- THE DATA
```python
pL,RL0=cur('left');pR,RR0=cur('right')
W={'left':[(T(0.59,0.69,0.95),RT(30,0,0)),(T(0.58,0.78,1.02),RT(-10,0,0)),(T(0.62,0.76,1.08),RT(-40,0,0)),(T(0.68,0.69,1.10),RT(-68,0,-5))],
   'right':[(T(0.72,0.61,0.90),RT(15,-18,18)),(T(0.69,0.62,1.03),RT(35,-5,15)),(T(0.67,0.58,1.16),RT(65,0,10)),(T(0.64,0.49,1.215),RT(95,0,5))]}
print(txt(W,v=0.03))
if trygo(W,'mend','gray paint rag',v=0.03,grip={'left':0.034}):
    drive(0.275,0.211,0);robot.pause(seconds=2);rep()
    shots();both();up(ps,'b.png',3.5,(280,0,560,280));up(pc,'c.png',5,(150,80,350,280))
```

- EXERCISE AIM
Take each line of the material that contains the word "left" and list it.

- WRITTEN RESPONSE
pL,RL0=cur('left');pR,RR0=cur('right')
W={'left':[(T(0.59,0.69,0.95),RT(30,0,0)),(T(0.58,0.78,1.02),RT(-10,0,0)),(T(0.62,0.76,1.08),RT(-40,0,0)),(T(0.68,0.69,1.10),RT(-68,0,-5))],
if trygo(W,'mend','gray paint rag',v=0.03,grip={'left':0.034}):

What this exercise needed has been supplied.